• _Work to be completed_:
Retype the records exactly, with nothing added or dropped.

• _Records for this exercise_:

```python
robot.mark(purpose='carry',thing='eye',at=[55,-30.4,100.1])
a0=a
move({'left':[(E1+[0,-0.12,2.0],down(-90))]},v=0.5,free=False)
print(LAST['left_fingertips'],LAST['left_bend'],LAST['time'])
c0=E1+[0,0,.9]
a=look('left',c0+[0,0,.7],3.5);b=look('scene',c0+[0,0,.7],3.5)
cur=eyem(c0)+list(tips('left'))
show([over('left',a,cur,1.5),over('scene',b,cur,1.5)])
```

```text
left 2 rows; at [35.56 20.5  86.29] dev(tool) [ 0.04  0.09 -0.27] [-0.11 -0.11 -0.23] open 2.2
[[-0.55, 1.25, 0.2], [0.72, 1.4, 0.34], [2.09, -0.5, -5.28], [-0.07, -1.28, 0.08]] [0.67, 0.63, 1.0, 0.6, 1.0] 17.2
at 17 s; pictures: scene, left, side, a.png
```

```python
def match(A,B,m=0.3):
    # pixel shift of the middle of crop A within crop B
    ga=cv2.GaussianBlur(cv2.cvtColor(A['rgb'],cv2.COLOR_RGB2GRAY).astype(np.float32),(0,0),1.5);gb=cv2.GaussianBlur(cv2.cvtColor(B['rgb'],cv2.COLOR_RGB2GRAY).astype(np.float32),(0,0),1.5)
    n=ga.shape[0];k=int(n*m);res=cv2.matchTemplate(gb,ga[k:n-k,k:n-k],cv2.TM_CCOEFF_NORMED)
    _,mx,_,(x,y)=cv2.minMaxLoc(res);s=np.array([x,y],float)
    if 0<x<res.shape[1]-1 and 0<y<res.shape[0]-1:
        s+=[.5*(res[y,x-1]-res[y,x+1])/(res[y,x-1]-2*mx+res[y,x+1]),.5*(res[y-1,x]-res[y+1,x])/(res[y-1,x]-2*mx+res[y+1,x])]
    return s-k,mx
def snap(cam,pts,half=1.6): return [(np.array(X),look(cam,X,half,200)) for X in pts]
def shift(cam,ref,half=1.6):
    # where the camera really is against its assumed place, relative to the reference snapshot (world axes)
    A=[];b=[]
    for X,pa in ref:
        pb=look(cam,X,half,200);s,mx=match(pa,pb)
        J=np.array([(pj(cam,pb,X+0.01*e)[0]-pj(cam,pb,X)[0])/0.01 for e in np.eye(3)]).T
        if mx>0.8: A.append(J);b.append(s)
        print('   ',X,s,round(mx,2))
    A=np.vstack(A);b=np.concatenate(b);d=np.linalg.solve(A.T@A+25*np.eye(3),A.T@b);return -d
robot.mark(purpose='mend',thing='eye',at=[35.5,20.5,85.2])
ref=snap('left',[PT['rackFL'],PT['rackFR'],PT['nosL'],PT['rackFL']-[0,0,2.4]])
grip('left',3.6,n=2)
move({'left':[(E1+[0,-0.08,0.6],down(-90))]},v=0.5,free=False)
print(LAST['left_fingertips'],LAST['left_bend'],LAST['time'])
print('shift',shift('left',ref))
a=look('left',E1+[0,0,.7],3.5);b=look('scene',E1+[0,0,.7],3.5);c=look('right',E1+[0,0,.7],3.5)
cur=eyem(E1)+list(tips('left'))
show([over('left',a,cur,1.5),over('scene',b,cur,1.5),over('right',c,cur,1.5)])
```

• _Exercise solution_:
```python
robot.mark(purpose='carry',thing='eye',at=[55,-30.4,100.1])
a0=a
move({'left':[(E1+[0,-0.12,2.0],down(-90))]},v=0.5,free=False)
print(LAST['left_fingertips'],LAST['left_bend'],LAST['time'])
c0=E1+[0,0,.9]
a=look('left',c0+[0,0,.7],3.5);b=look('scene',c0+[0,0,.7],3.5)
cur=eyem(c0)+list(tips('left'))
show([over('left',a,cur,1.5),over('scene',b,cur,1.5)])
```

```text
left 2 rows; at [35.56 20.5  86.29] dev(tool) [ 0.04  0.09 -0.27] [-0.11 -0.11 -0.23] open 2.2
[[-0.55, 1.25, 0.2], [0.72, 1.4, 0.34], [2.09, -0.5, -5.28], [-0.07, -1.28, 0.08]] [0.67, 0.63, 1.0, 0.6, 1.0] 17.2
at 17 s; pictures: scene, left, side, a.png
```

```python
def match(A,B,m=0.3):
    # pixel shift of the middle of crop A within crop B
    ga=cv2.GaussianBlur(cv2.cvtColor(A['rgb'],cv2.COLOR_RGB2GRAY).astype(np.float32),(0,0),1.5);gb=cv2.GaussianBlur(cv2.cvtColor(B['rgb'],cv2.COLOR_RGB2GRAY).astype(np.float32),(0,0),1.5)
    n=ga.shape[0];k=int(n*m);res=cv2.matchTemplate(gb,ga[k:n-k,k:n-k],cv2.TM_CCOEFF_NORMED)
    _,mx,_,(x,y)=cv2.minMaxLoc(res);s=np.array([x,y],float)
    if 0<x<res.shape[1]-1 and 0<y<res.shape[0]-1:
        s+=[.5*(res[y,x-1]-res[y,x+1])/(res[y,x-1]-2*mx+res[y,x+1]),.5*(res[y-1,x]-res[y+1,x])/(res[y-1,x]-2*mx+res[y+1,x])]
    return s-k,mx
def snap(cam,pts,half=1.6): return [(np.array(X),look(cam,X,half,200)) for X in pts]
def shift(cam,ref,half=1.6):
    # where the camera really is against its assumed place, relative to the reference snapshot (world axes)
    A=[];b=[]
    for X,pa in ref:
        pb=look(cam,X,half,200);s,mx=match(pa,pb)
        J=np.array([(pj(cam,pb,X+0.01*e)[0]-pj(cam,pb,X)[0])/0.01 for e in np.eye(3)]).T
        if mx>0.8: A.append(J);b.append(s)
        print('   ',X,s,round(mx,2))
    A=np.vstack(A);b=np.concatenate(b);d=np.linalg.solve(A.T@A+25*np.eye(3),A.T@b);return -d
robot.mark(purpose='mend',thing='eye',at=[35.5,20.5,85.2])
ref=snap('left',[PT['rackFL'],PT['rackFR'],PT['nosL'],PT['rackFL']-[0,0,2.4]])
grip('left',3.6,n=2)
move({'left':[(E1+[0,-0.08,0.6],down(-90))]},v=0.5,free=False)
print(LAST['left_fingertips'],LAST['left_bend'],LAST['time'])
print('shift',shift('left',ref))
a=look('left',E1+[0,0,.7],3.5);b=look('scene',E1+[0,0,.7],3.5);c=look('right',E1+[0,0,.7],3.5)
cur=eyem(E1)+list(tips('left'))
show([over('left',a,cur,1.5),over('scene',b,cur,1.5),over('right',c,cur,1.5)])
```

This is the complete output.